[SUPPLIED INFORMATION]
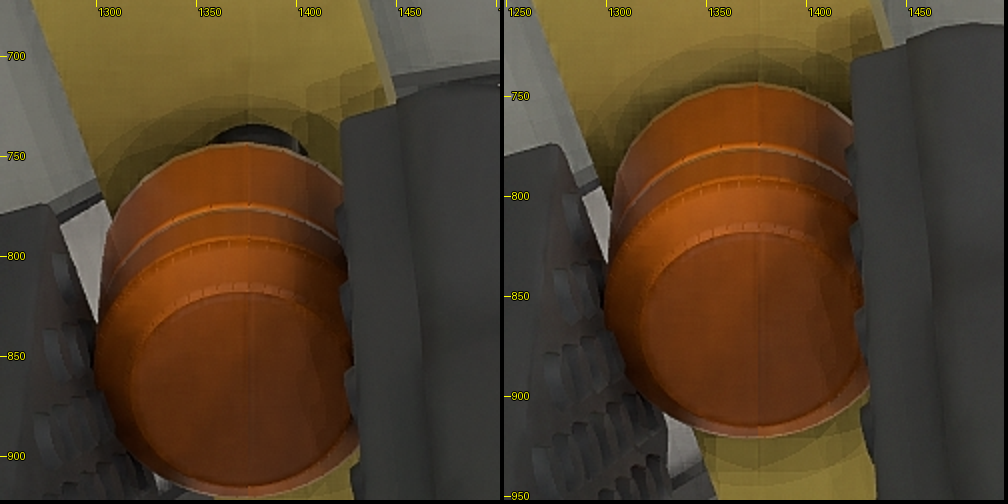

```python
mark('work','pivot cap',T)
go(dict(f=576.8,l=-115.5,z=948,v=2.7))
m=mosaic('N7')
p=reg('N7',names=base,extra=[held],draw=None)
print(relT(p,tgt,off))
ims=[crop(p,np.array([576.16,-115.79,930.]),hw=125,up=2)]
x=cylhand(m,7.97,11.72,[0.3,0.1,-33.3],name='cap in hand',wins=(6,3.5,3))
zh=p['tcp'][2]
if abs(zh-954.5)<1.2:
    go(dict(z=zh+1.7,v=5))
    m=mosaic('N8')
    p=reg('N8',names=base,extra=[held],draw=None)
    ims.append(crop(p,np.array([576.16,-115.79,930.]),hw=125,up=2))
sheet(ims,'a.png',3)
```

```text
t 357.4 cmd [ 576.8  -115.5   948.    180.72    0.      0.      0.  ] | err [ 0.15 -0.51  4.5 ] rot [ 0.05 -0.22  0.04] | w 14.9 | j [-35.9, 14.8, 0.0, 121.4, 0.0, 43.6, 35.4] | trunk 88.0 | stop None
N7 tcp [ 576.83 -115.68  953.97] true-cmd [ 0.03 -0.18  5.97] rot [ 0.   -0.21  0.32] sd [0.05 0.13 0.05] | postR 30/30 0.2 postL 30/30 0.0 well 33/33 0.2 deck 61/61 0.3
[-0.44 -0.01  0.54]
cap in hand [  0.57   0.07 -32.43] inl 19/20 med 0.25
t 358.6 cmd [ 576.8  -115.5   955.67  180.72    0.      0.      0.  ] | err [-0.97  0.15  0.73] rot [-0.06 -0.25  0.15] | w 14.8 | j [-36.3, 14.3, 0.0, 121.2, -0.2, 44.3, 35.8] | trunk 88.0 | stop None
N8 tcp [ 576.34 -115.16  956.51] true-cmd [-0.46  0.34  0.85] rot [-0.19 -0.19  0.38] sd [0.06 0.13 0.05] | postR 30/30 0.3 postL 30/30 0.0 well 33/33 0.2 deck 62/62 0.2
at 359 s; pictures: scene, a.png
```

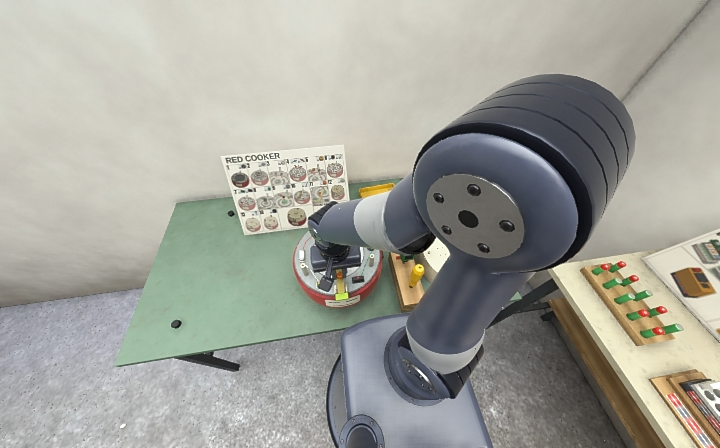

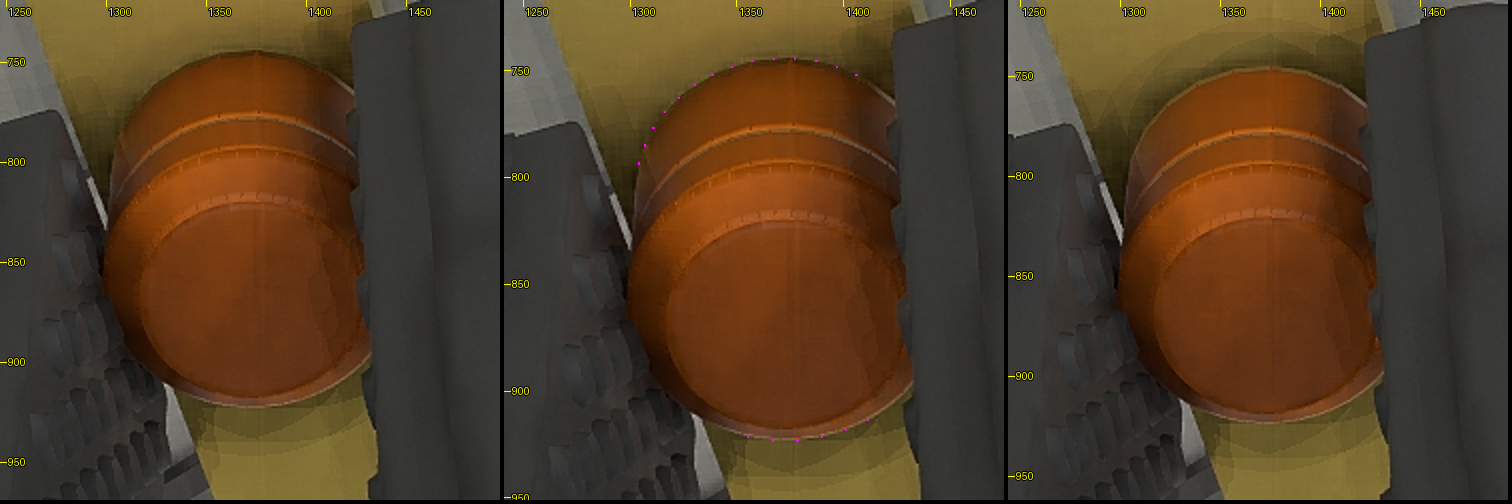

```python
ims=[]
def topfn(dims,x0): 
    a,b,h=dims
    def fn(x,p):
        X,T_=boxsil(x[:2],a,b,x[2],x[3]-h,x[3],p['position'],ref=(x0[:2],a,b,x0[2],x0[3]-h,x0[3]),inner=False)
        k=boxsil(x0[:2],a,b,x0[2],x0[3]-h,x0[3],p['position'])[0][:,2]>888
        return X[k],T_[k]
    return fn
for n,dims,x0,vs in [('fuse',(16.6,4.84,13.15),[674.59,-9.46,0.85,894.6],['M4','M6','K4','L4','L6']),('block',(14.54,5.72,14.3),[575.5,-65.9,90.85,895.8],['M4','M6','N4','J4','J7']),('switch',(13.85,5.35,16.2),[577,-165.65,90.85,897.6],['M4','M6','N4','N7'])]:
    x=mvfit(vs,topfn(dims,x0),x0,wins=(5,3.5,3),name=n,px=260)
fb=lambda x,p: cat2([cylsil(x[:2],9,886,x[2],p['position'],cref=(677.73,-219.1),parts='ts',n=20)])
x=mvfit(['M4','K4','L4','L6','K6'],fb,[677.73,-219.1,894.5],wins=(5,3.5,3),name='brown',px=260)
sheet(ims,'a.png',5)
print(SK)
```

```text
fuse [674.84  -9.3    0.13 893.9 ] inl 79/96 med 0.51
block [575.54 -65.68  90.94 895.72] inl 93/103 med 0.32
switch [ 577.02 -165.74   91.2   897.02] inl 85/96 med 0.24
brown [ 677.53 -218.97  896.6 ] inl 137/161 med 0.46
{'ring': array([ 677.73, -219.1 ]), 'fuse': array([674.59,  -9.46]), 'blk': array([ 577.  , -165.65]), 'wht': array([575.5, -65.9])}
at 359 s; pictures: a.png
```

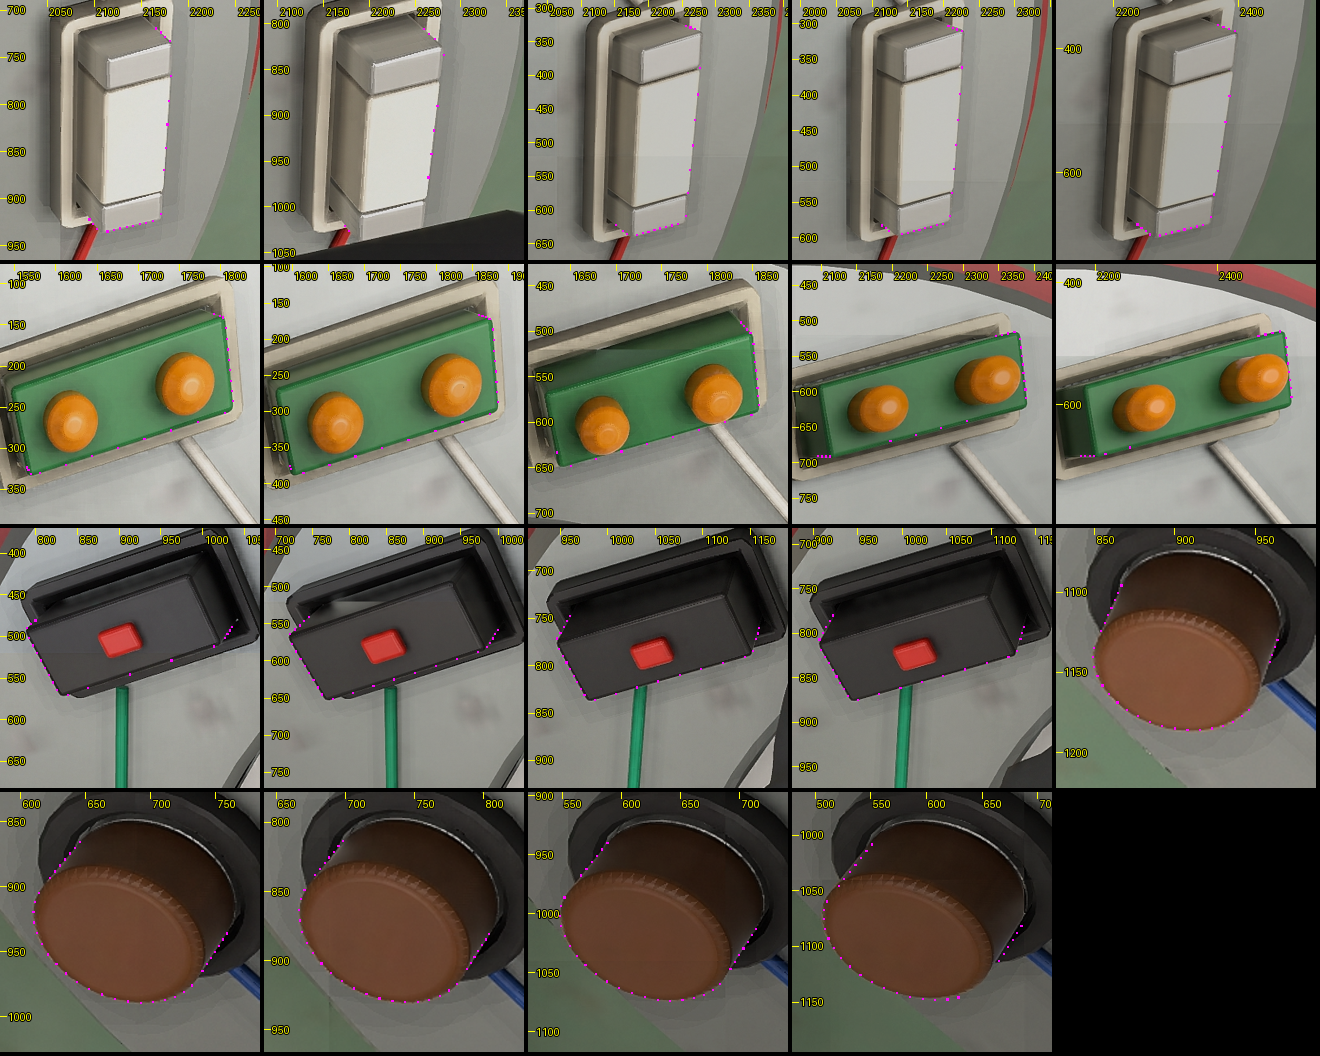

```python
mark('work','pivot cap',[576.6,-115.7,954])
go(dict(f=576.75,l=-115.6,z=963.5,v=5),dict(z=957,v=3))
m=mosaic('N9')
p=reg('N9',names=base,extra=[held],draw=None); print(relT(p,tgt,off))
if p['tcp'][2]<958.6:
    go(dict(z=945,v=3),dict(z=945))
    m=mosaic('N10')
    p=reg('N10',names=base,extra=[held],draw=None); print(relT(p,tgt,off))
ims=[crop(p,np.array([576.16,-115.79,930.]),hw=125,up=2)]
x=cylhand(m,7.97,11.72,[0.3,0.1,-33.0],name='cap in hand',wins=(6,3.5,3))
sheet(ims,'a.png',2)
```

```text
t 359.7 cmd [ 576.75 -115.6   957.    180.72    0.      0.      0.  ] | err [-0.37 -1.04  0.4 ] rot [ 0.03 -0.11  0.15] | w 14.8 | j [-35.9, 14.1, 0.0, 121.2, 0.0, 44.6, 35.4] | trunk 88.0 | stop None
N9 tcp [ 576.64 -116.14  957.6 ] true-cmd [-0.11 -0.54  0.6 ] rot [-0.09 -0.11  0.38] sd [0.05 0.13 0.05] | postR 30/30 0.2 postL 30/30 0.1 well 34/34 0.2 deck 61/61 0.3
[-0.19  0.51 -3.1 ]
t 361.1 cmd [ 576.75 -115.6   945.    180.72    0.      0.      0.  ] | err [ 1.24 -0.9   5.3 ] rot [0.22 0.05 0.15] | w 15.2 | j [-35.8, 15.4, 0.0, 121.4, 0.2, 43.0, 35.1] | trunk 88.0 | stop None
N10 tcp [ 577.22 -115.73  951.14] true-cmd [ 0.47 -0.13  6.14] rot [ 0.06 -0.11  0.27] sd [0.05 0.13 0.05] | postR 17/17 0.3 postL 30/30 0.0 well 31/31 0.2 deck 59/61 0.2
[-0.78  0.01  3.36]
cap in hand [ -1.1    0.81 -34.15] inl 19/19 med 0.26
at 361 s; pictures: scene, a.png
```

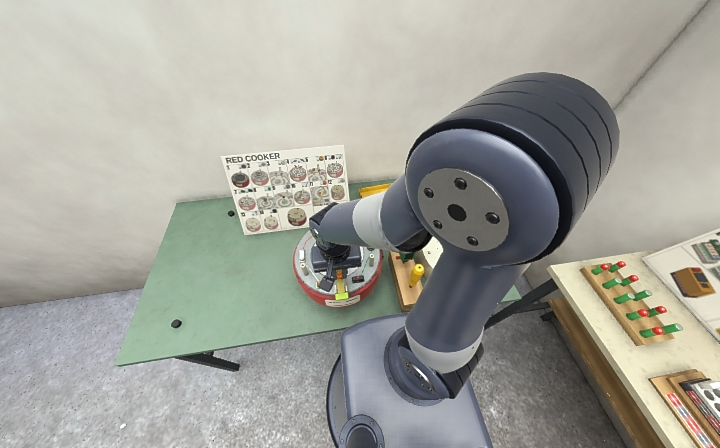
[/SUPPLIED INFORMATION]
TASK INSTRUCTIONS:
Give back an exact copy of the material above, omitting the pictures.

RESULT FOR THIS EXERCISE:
```python
mark('work','pivot cap',T)
go(dict(f=576.8,l=-115.5,z=948,v=2.7))
m=mosaic('N7')
p=reg('N7',names=base,extra=[held],draw=None)
print(relT(p,tgt,off))
ims=[crop(p,np.array([576.16,-115.79,930.]),hw=125,up=2)]
x=cylhand(m,7.97,11.72,[0.3,0.1,-33.3],name='cap in hand',wins=(6,3.5,3))
zh=p['tcp'][2]
if abs(zh-954.5)<1.2:
    go(dict(z=zh+1.7,v=5))
    m=mosaic('N8')
    p=reg('N8',names=base,extra=[held],draw=None)
    ims.append(crop(p,np.array([576.16,-115.79,930.]),hw=125,up=2))
sheet(ims,'a.png',3)
```

```text
t 357.4 cmd [ 576.8  -115.5   948.    180.72    0.      0.      0.  ] | err [ 0.15 -0.51  4.5 ] rot [ 0.05 -0.22  0.04] | w 14.9 | j [-35.9, 14.8, 0.0, 121.4, 0.0, 43.6, 35.4] | trunk 88.0 | stop None
N7 tcp [ 576.83 -115.68  953.97] true-cmd [ 0.03 -0.18  5.97] rot [ 0.   -0.21  0.32] sd [0.05 0.13 0.05] | postR 30/30 0.2 postL 30/30 0.0 well 33/33 0.2 deck 61/61 0.3
[-0.44 -0.01  0.54]
cap in hand [  0.57   0.07 -32.43] inl 19/20 med 0.25
t 358.6 cmd [ 576.8  -115.5   955.67  180.72    0.      0.      0.  ] | err [-0.97  0.15  0.73] rot [-0.06 -0.25  0.15] | w 14.8 | j [-36.3, 14.3, 0.0, 121.2, -0.2, 44.3, 35.8] | trunk 88.0 | stop None
N8 tcp [ 576.34 -115.16  956.51] true-cmd [-0.46  0.34  0.85] rot [-0.19 -0.19  0.38] sd [0.06 0.13 0.05] | postR 30/30 0.3 postL 30/30 0.0 well 33/33 0.2 deck 62/62 0.2
at 359 s; pictures: scene, a.png
```



```python
ims=[]
def topfn(dims,x0): 
    a,b,h=dims
    def fn(x,p):
        X,T_=boxsil(x[:2],a,b,x[2],x[3]-h,x[3],p['position'],ref=(x0[:2],a,b,x0[2],x0[3]-h,x0[3]),inner=False)
        k=boxsil(x0[:2],a,b,x0[2],x0[3]-h,x0[3],p['position'])[0][:,2]>888
        return X[k],T_[k]
    return fn
for n,dims,x0,vs in [('fuse',(16.6,4.84,13.15),[674.59,-9.46,0.85,894.6],['M4','M6','K4','L4','L6']),('block',(14.54,5.72,14.3),[575.5,-65.9,90.85,895.8],['M4','M6','N4','J4','J7']),('switch',(13.85,5.35,16.2),[577,-165.65,90.85,897.6],['M4','M6','N4','N7'])]:
    x=mvfit(vs,topfn(dims,x0),x0,wins=(5,3.5,3),name=n,px=260)
fb=lambda x,p: cat2([cylsil(x[:2],9,886,x[2],p['position'],cref=(677.73,-219.1),parts='ts',n=20)])
x=mvfit(['M4','K4','L4','L6','K6'],fb,[677.73,-219.1,894.5],wins=(5,3.5,3),name='brown',px=260)
sheet(ims,'a.png',5)
print(SK)
```

```text
fuse [674.84  -9.3    0.13 893.9 ] inl 79/96 med 0.51
block [575.54 -65.68  90.94 895.72] inl 93/103 med 0.32
switch [ 577.02 -165.74   91.2   897.02] inl 85/96 med 0.24
brown [ 677.53 -218.97  896.6 ] inl 137/161 med 0.46
{'ring': array([ 677.73, -219.1 ]), 'fuse': array([674.59,  -9.46]), 'blk': array([ 577.  , -165.65]), 'wht': array([575.5, -65.9])}
at 359 s; pictures: a.png
```


```python
mark('work','pivot cap',[576.6,-115.7,954])
go(dict(f=576.75,l=-115.6,z=963.5,v=5),dict(z=957,v=3))
m=mosaic('N9')
p=reg('N9',names=base,extra=[held],draw=None); print(relT(p,tgt,off))
if p['tcp'][2]<958.6:
    go(dict(z=945,v=3),dict(z=945))
    m=mosaic('N10')
    p=reg('N10',names=base,extra=[held],draw=None); print(relT(p,tgt,off))
ims=[crop(p,np.array([576.16,-115.79,930.]),hw=125,up=2)]
x=cylhand(m,7.97,11.72,[0.3,0.1,-33.0],name='cap in hand',wins=(6,3.5,3))
sheet(ims,'a.png',2)
```

```text
t 359.7 cmd [ 576.75 -115.6   957.    180.72    0.      0.      0.  ] | err [-0.37 -1.04  0.4 ] rot [ 0.03 -0.11  0.15] | w 14.8 | j [-35.9, 14.1, 0.0, 121.2, 0.0, 44.6, 35.4] | trunk 88.0 | stop None
N9 tcp [ 576.64 -116.14  957.6 ] true-cmd [-0.11 -0.54  0.6 ] rot [-0.09 -0.11  0.38] sd [0.05 0.13 0.05] | postR 30/30 0.2 postL 30/30 0.1 well 34/34 0.2 deck 61/61 0.3
[-0.19  0.51 -3.1 ]
t 361.1 cmd [ 576.75 -115.6   945.    180.72    0.      0.      0.  ] | err [ 1.24 -0.9   5.3 ] rot [0.22 0.05 0.15] | w 15.2 | j [-35.8, 15.4, 0.0, 121.4, 0.2, 43.0, 35.1] | trunk 88.0 | stop None
N10 tcp [ 577.22 -115.73  951.14] true-cmd [ 0.47 -0.13  6.14] rot [ 0.06 -0.11  0.27] sd [0.05 0.13 0.05] | postR 17/17 0.3 postL 30/30 0.0 well 31/31 0.2 deck 59/61 0.2
[-0.78  0.01  3.36]
cap in hand [ -1.1    0.81 -34.15] inl 19/19 med 0.26
at 361 s; pictures: scene, a.png
```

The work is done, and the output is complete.